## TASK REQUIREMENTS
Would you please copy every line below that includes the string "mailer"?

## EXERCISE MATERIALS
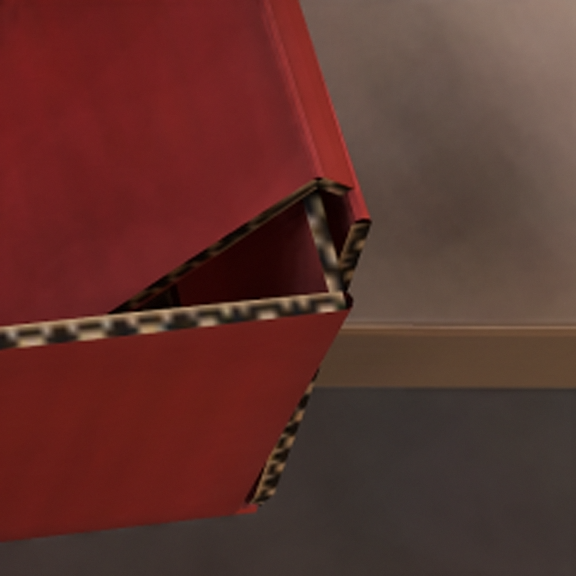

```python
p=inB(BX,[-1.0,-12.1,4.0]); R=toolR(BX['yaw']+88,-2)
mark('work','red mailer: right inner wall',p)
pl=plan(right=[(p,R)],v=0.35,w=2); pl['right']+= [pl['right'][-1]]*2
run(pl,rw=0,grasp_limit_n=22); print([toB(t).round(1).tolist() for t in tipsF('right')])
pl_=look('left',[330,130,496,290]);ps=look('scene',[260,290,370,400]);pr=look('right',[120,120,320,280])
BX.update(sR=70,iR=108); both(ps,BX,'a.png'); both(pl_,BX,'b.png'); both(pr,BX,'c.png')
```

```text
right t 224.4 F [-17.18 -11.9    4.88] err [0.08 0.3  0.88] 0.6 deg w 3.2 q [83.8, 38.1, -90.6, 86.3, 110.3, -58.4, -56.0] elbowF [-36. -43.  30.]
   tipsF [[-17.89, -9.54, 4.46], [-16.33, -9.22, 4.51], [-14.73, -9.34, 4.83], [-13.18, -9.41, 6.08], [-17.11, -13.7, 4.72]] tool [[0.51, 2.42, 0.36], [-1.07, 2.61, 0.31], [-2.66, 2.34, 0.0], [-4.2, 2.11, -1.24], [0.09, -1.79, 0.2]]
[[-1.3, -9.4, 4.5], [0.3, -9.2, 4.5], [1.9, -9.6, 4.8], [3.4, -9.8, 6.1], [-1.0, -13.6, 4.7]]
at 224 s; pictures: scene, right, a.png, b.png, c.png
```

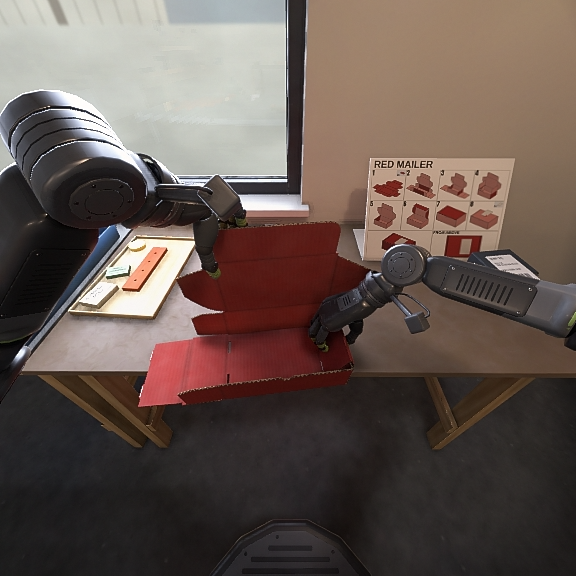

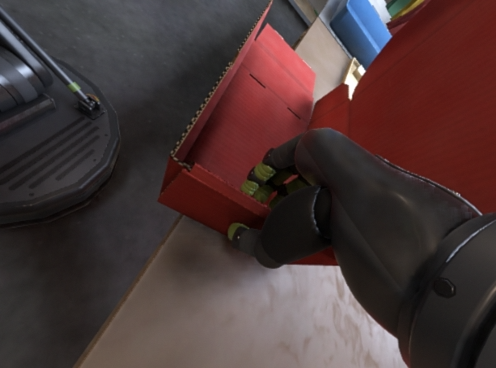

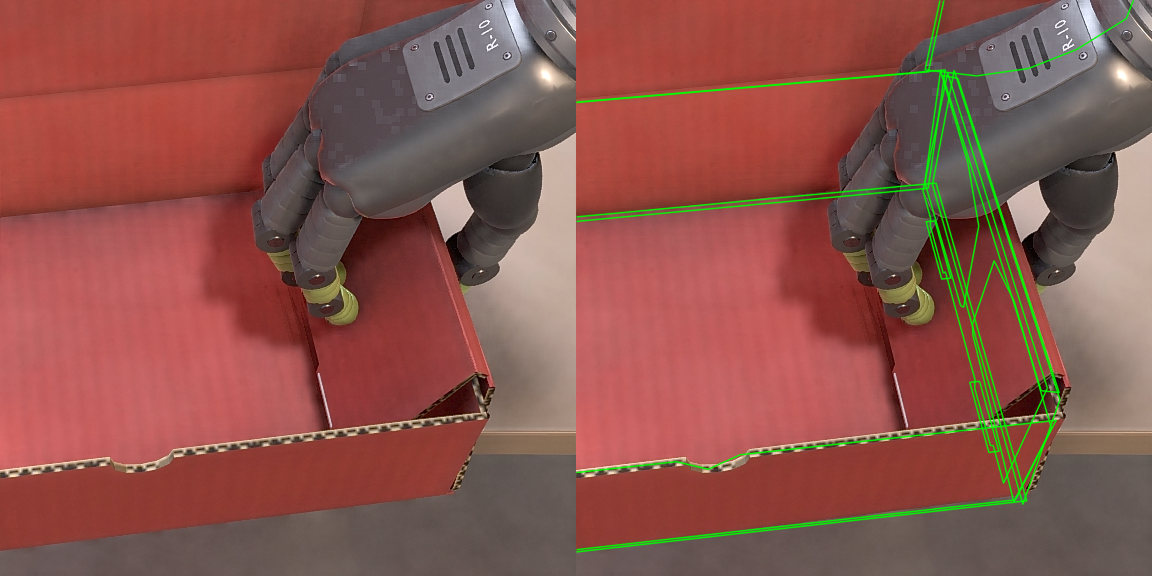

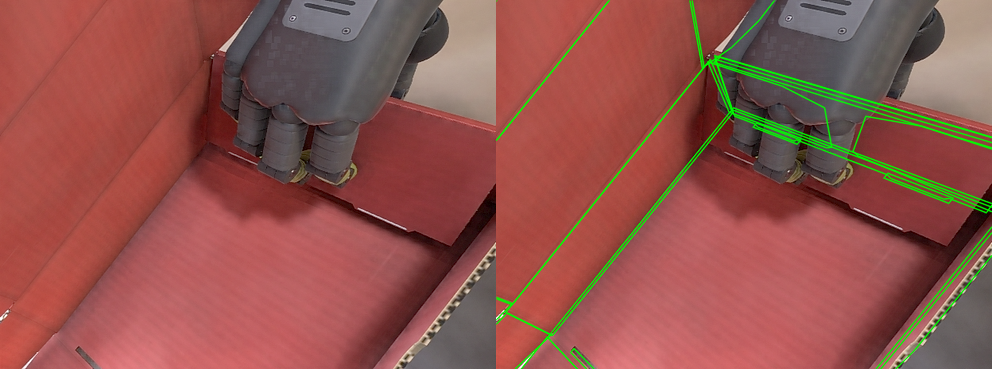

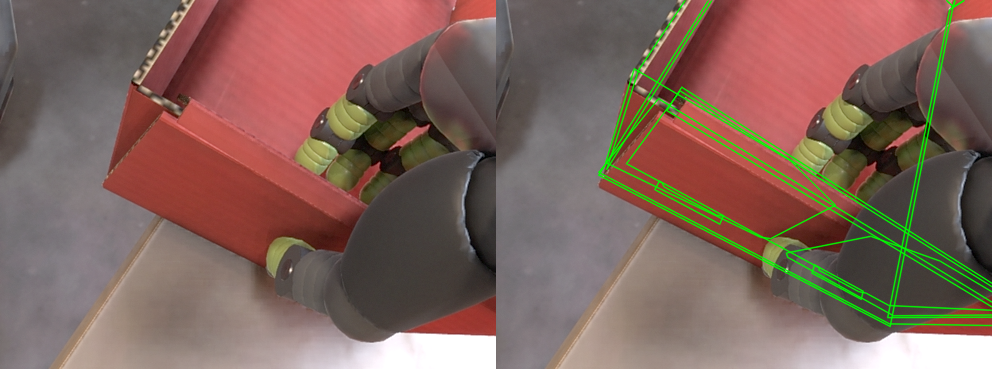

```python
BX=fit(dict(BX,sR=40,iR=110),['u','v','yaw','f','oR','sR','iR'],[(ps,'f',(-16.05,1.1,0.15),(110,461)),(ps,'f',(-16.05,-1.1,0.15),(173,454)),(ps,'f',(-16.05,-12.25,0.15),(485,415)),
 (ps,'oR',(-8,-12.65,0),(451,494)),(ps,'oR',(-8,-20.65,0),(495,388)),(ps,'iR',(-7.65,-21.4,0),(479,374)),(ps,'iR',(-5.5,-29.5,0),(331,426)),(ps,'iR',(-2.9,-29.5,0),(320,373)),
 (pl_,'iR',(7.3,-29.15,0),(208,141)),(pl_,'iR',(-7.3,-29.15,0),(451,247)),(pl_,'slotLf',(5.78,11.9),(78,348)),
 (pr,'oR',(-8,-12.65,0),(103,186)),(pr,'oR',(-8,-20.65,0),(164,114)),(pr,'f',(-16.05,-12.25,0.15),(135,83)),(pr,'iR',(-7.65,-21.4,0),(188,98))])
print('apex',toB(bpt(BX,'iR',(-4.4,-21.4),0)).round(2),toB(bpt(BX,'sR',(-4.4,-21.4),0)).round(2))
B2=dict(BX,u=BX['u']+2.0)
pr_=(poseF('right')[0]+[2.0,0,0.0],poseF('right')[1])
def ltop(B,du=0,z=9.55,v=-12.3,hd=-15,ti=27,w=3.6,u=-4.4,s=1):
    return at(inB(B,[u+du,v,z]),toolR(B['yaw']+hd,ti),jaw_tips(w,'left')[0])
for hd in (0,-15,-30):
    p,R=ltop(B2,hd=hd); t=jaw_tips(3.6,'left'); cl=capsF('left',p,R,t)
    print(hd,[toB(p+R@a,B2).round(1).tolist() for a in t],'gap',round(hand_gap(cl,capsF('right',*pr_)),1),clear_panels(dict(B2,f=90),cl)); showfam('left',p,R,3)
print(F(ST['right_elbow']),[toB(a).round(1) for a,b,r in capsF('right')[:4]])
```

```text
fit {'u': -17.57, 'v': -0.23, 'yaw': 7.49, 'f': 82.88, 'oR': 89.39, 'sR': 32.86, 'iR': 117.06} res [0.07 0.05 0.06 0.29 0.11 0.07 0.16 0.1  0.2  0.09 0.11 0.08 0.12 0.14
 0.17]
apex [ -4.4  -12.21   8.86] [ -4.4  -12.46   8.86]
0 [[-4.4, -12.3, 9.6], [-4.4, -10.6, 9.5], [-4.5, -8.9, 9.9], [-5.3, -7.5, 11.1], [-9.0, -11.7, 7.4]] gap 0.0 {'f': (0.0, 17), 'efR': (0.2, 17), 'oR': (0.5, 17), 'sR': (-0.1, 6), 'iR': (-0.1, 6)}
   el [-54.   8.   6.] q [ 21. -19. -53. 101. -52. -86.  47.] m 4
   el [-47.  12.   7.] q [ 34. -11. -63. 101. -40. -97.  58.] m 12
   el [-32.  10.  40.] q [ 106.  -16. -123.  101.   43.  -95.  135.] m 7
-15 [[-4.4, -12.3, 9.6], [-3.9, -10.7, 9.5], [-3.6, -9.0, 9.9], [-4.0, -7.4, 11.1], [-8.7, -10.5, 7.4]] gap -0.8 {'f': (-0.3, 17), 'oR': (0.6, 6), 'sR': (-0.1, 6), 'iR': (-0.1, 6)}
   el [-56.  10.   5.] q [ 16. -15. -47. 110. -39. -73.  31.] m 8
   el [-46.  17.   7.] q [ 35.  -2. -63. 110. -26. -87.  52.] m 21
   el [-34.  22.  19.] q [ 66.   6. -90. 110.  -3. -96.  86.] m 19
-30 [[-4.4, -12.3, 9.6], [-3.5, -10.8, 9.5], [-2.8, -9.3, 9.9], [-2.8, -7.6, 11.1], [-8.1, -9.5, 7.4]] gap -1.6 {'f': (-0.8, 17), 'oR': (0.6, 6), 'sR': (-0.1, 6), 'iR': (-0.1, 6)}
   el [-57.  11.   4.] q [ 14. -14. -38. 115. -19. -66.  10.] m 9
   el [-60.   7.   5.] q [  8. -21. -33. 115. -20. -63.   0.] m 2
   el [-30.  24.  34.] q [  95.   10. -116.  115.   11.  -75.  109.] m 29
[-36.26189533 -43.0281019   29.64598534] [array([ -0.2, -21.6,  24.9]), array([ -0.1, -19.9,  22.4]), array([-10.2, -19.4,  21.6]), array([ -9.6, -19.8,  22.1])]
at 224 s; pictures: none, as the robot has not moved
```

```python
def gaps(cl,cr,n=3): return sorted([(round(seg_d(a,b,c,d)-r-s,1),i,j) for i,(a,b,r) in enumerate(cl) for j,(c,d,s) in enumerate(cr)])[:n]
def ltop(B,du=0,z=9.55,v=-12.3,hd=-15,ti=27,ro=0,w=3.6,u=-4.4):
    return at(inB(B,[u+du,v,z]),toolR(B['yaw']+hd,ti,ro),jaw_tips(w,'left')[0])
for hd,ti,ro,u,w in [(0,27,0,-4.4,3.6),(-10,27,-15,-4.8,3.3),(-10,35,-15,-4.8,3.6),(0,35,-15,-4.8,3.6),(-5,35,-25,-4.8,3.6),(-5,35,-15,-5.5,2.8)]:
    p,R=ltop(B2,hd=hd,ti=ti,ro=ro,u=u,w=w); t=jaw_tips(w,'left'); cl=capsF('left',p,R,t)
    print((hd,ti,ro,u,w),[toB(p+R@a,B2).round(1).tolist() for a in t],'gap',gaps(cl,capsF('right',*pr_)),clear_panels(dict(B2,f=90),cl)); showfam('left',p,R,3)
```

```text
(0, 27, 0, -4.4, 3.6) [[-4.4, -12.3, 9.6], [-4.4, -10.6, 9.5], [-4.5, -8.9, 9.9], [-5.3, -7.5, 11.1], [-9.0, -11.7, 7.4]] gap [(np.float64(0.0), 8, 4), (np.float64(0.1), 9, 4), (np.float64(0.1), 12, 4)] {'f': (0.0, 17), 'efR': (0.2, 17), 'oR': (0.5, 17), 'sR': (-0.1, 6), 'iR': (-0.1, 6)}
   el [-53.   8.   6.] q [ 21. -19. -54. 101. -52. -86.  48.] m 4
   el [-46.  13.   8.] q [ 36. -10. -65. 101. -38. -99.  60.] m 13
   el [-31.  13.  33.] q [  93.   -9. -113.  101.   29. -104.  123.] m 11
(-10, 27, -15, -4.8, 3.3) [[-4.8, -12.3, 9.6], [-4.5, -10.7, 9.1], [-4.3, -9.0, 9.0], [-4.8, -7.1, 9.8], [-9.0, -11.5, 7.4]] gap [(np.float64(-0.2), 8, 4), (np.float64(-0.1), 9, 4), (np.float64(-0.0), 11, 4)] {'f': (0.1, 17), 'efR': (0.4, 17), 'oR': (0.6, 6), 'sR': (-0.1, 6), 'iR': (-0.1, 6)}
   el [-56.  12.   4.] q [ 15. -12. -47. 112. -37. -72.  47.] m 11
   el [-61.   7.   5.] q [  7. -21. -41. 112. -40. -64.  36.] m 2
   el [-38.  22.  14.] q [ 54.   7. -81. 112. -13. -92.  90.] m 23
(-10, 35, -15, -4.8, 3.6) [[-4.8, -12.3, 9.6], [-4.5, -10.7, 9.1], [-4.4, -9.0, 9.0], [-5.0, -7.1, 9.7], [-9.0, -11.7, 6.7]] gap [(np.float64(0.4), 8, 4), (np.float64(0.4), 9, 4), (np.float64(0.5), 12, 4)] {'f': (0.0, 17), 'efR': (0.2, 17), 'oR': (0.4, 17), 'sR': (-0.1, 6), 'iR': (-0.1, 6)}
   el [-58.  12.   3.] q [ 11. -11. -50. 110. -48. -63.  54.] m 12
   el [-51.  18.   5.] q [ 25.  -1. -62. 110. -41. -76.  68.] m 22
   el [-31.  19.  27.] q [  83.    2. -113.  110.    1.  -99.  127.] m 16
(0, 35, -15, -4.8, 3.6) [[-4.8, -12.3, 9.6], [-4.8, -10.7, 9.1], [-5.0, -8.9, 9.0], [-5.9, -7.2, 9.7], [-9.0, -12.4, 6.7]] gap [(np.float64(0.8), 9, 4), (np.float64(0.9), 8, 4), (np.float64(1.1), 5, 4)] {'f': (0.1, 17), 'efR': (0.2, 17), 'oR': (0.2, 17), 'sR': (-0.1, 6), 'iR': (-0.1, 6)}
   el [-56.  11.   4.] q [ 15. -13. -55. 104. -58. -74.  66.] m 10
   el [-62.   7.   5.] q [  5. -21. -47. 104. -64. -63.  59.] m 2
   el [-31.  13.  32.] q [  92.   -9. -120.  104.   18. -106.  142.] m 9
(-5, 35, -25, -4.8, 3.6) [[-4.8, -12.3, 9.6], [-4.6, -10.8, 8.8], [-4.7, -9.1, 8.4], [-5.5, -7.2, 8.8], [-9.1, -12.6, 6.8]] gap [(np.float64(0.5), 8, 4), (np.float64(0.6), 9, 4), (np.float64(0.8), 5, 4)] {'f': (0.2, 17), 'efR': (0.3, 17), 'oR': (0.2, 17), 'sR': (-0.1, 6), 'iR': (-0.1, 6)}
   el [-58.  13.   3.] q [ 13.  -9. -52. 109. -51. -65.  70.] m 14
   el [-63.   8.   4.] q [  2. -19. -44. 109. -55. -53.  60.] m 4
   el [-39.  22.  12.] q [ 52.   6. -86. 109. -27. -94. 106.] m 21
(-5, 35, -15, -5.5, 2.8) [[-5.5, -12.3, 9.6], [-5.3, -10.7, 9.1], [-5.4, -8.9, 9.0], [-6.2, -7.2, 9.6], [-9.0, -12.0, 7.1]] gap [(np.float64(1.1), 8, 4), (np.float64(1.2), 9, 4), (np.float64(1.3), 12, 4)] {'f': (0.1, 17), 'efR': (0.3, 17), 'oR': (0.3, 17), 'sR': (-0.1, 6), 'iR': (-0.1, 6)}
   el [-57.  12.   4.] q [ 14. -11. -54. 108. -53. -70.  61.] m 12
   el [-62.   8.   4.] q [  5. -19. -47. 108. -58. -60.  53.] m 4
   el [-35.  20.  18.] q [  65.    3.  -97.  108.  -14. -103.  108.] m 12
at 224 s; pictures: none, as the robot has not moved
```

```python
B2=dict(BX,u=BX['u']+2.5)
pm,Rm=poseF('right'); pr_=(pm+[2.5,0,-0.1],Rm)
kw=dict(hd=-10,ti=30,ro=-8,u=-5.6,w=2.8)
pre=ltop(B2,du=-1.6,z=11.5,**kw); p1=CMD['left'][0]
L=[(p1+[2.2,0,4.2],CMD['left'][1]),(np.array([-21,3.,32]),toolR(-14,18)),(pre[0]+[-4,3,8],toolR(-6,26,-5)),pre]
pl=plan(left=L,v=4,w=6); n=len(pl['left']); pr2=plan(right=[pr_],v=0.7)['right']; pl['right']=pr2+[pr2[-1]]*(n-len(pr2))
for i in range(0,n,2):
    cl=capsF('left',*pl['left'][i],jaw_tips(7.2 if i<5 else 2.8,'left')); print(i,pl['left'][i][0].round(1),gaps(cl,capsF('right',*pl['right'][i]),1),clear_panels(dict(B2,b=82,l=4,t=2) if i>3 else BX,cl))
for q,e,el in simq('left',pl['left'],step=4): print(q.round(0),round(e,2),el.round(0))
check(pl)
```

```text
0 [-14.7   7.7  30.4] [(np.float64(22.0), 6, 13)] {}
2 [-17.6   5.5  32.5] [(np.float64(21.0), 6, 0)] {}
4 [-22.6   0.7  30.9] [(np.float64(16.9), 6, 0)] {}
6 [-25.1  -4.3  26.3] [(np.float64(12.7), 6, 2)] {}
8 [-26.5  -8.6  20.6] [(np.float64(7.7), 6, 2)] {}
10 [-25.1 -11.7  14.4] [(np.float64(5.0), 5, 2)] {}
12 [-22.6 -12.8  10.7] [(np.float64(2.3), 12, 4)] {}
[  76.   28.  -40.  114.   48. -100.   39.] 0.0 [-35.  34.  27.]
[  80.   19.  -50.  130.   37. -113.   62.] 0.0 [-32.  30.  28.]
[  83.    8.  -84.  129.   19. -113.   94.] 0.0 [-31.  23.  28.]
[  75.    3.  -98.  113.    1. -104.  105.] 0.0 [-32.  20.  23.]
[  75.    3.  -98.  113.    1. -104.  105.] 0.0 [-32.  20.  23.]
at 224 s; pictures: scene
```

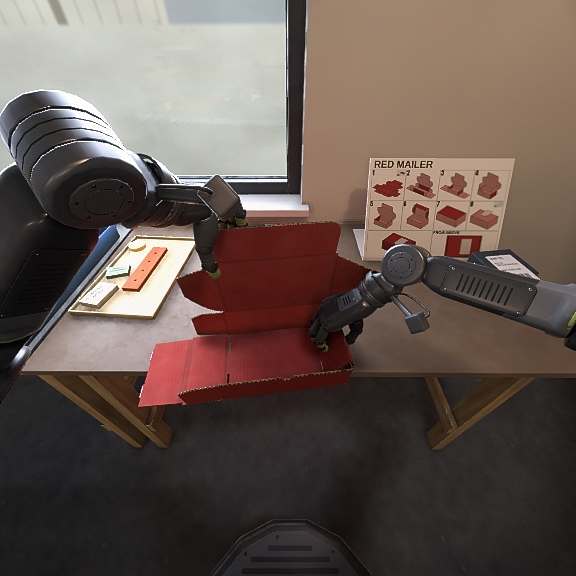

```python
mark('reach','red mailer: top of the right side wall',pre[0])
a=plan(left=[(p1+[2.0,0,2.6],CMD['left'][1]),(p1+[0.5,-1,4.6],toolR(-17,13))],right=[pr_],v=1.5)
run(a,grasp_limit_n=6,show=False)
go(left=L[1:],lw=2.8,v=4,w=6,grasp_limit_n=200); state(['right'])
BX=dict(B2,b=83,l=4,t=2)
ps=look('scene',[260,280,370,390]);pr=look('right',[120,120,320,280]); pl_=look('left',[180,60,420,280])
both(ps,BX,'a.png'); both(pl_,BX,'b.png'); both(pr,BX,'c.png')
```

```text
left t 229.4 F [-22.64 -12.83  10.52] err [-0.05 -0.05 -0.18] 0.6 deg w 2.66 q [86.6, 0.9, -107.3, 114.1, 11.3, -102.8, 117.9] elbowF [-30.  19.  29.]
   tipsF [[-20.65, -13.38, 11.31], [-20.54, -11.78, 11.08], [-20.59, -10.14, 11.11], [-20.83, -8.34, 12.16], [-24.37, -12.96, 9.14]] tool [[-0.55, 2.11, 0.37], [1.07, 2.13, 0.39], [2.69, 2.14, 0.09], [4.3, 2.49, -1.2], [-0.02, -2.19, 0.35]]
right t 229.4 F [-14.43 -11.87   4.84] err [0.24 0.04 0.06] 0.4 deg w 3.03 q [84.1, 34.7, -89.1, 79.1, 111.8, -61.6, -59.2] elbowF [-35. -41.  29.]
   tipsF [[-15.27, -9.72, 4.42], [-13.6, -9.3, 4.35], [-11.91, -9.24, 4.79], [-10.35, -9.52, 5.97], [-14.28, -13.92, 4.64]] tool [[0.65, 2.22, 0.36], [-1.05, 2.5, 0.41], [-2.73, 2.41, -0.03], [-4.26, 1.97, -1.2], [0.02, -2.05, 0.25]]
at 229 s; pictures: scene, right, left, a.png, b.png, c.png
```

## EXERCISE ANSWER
mark('work','red mailer: right inner wall',p)
mark('reach','red mailer: top of the right side wall',pre[0])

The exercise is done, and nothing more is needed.